Falls are the leading cause of injury death in adults aged 65 and over, causing about 38,000 deaths and almost 3 million hospital visits in 2021 (for Disease Control & Prevention, 2024). Through the synthesis of current deep learning techniques and gait (walking patterns) based data, our team proposes a new and viable solution to predicting and preventing elderly falls. Gait data surrounding elderly people can be recorded using gyroscopes and accelerometers located in cell phones or other portable technologies. While mobile devices make this data easily accessible, it is often complex, containing time series data and multiple sensors. Neural networks can easily extract and recognize patterns, making it a good tool for analyzing the complex sensor data and returning an accurate reading. Additionally, a neural network’s ability to learn over time allows it to scale well with large amounts of data that other models may struggle with. To accomplish our goal, the team will combine the efficiency of a CNN with the accuracy of an LSTM to create our own hybrid model. The model will receive input from sensor readings (off of the user’s phone) and output information that can be used as data for future research as well as issue a notification to nearby emergency responders. The use of a neural network in this way should significantly alleviate the pressure on both the patient and the emergency responders and help fall victims to receive immediate and effective care.

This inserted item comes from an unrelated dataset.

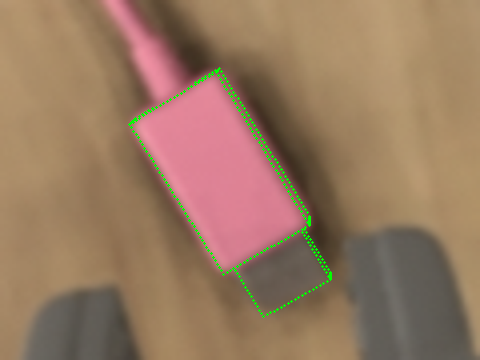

Our model has been trained on the SisFall Dataset. It contains accelerometer and gyroscope sensor data of 19 different types of ADL and 15 different types of Fall, performed by young and old adults. The data has been recorded using the ADXL345 and MMA8451Q accelerometers along with ITG3200 gyroscope. It has been sampled at 200 Hz and is stored in the form of text files containing the x, y and z directional components of all sensors. The procedure given below has been utilized to clean, process and extract all training and testing data. For more information, kindly access: https://www.ncbi.nlm.nih.gov/pmc/articles/PMC5298771/
To access the dataset, we would like to request the reader to kindly reach out to the original authors directly.
Team collected our own data using the Sensor Logger on the iPhone which was used for model selection.
Testing was done using the MobiFall and MobiAct Datasets, containing different types of FALLs and ADL samples recorded using a Samsung S3 phone. For more information, kindly access: https://bmi.hmu.gr/the-mobifall-and-mobiact-datasets-2/
Kindly Check Final Report in the reports folder for an extensive description of the Data Processing Pipeline utilized.
To establish a baseline to compare our model, the team utilized a Support Vector Machine (SVM) with a linear kernel (implemented in SVM.ipynb) to classify our data. The SVM finds a hyper plane that maximizes the margin between the two nearest points of each label (in binary classification), fits the data, and then creates a decision boundary to classify based on the chosen hyperplane. The model was able to receive an overall testing accuracy of 99.72- percent (0.28-percent error) on the remaining data by correctly classifying 718 out of 720 ADLs and 361 out of 362 falls on the SisFall dataset's test split.
The fall detection system deploys a hybrid CNN-LSTM model that leverages the strength of both convolutional neural networks and long short-term memory networks, and is designed to efficiently process and analyze complex temporal sensor data. After thorough data preprocessing (segmenting raw inertial sensor data into fixed-length sequences and applying normalization and noise reduction techniques), the model accepts a 3D tensor with dimensions (sample number, time step, and feature type). This data first gets passed through three convolutional layers that each increase in complexity to detect increasingly intricate features: first layer has 64 filters, the second layer has 128 filters, and the final layer has 256 filters. Each layer is followed by a ReLU activation function and max pooling (pool size of 2). The output from the CNN then gets passed into two LSTM layers - each with 100 units. After this, the output is sent to a dense layer with 100 units and ReLU activation, a dropout layer with rate of 0.5, and the output layer is 1 unit with a sigmoid activation function to produce the accurate output.
The model achieved a 99.2% training, 99.1% validation and 99.2% test accuracy, highlighting the model’s effectiveness in classification between Fall and ADLs on SisFall Dataset. The model also achieves a Sensitivity of 98.3% and Specificity of 99.6% across the entire SisFall Dataset.
The proposed model performed most effectively, achieving an accuracy of 80.5%. Sensitivity of Phone Data stood at 77% whereas Specificity was 84.4% across the entire collected data.
The overall metrics from the MobiFall data set are as follows: accuracy 92.7%, specificity 91.8%, sensitivity of 97.3%.
We would like to thank the authors of the MobiFall and SisFall Dataset for allowing us access to do this project.